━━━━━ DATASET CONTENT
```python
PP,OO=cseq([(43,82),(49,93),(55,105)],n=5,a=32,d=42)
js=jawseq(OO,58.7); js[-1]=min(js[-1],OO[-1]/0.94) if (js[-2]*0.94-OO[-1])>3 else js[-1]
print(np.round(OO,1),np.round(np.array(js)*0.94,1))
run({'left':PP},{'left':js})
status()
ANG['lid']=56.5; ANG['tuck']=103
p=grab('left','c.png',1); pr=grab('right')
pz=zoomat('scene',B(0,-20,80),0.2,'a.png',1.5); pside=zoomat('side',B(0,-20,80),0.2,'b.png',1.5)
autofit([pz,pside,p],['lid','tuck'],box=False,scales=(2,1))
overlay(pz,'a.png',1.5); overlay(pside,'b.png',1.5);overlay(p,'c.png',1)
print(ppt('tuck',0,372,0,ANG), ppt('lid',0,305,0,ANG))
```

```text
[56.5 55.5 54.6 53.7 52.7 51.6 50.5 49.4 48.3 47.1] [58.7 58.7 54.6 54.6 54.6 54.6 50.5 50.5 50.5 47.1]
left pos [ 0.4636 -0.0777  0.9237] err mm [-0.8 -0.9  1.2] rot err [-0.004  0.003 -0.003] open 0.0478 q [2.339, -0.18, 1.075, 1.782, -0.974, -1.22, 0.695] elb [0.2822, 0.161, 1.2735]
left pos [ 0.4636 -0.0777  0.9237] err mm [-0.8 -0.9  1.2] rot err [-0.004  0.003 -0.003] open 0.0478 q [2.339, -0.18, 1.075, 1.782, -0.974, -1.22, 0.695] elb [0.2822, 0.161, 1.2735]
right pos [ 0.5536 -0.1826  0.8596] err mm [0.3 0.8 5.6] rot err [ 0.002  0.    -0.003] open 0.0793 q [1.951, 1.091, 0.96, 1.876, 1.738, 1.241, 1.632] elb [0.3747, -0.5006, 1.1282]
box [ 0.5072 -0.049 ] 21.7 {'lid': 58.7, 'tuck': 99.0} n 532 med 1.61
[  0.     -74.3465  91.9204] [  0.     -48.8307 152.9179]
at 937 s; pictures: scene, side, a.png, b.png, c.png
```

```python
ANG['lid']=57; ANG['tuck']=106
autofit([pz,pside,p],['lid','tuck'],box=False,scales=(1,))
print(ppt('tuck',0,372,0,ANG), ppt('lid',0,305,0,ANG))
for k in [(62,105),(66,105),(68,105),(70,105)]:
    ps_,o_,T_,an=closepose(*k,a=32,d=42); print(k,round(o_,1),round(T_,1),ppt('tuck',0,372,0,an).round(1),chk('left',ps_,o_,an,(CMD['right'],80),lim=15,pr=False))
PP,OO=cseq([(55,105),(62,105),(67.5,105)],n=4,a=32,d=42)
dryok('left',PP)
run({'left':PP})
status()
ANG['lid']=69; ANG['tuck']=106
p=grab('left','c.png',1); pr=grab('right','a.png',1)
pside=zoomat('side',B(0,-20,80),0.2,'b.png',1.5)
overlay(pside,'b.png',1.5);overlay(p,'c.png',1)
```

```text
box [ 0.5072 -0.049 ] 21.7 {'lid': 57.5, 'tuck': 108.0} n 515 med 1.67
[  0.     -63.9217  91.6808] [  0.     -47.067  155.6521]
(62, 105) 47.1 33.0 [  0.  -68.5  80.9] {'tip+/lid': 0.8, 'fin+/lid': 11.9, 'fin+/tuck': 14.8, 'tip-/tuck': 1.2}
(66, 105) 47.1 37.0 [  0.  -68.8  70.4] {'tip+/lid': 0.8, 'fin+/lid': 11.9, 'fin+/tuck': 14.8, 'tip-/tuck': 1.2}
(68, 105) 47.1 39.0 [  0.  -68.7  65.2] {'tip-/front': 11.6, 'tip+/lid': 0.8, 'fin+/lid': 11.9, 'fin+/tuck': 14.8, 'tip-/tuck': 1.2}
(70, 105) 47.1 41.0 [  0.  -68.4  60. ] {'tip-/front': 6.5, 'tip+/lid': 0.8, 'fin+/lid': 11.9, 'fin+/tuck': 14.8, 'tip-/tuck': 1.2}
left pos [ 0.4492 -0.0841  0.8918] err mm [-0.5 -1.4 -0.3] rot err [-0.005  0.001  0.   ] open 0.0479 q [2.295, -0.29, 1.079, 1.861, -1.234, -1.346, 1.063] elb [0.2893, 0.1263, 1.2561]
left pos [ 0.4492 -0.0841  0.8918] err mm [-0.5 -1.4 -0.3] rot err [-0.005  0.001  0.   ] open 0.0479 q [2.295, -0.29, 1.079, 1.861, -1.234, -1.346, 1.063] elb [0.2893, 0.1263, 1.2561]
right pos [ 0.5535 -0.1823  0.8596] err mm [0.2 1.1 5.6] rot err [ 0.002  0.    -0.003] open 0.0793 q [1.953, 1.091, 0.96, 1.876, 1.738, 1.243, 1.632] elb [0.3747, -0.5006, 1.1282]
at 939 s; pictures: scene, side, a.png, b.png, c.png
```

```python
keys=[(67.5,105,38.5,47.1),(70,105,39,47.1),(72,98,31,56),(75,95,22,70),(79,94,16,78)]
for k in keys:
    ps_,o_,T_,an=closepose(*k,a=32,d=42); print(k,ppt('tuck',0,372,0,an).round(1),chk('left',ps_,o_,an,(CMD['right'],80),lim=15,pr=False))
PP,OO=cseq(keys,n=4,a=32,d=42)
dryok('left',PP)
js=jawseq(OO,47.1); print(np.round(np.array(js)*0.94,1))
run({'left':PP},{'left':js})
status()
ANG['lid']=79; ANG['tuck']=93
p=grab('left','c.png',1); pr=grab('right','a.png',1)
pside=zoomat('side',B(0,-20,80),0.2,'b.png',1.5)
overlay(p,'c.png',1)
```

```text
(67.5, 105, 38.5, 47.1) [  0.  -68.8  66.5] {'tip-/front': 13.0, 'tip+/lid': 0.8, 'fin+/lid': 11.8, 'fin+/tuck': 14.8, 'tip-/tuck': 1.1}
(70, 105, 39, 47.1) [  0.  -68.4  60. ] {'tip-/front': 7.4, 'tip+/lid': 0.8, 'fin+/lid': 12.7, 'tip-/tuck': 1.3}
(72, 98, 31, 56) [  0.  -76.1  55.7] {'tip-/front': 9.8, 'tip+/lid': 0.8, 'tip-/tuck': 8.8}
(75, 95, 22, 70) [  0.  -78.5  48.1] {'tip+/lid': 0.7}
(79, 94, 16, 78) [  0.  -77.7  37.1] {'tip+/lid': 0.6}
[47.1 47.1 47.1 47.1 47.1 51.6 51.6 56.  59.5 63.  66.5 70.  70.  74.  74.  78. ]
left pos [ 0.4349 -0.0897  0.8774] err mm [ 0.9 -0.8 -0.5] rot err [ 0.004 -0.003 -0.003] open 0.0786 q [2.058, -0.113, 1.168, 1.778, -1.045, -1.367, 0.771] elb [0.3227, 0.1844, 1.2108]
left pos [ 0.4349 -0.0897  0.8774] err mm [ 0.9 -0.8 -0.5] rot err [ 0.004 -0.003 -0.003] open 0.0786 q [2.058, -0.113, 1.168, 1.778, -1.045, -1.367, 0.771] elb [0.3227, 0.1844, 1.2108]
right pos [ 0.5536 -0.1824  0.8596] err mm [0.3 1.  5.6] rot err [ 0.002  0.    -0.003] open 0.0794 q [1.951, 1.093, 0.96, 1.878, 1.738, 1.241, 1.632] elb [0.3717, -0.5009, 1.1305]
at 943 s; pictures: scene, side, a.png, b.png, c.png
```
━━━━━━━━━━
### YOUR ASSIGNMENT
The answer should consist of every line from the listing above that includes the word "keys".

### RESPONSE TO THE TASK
keys=[(67.5,105,38.5,47.1),(70,105,39,47.1),(72,98,31,56),(75,95,22,70),(79,94,16,78)]
for k in keys:
PP,OO=cseq(keys,n=4,a=32,d=42)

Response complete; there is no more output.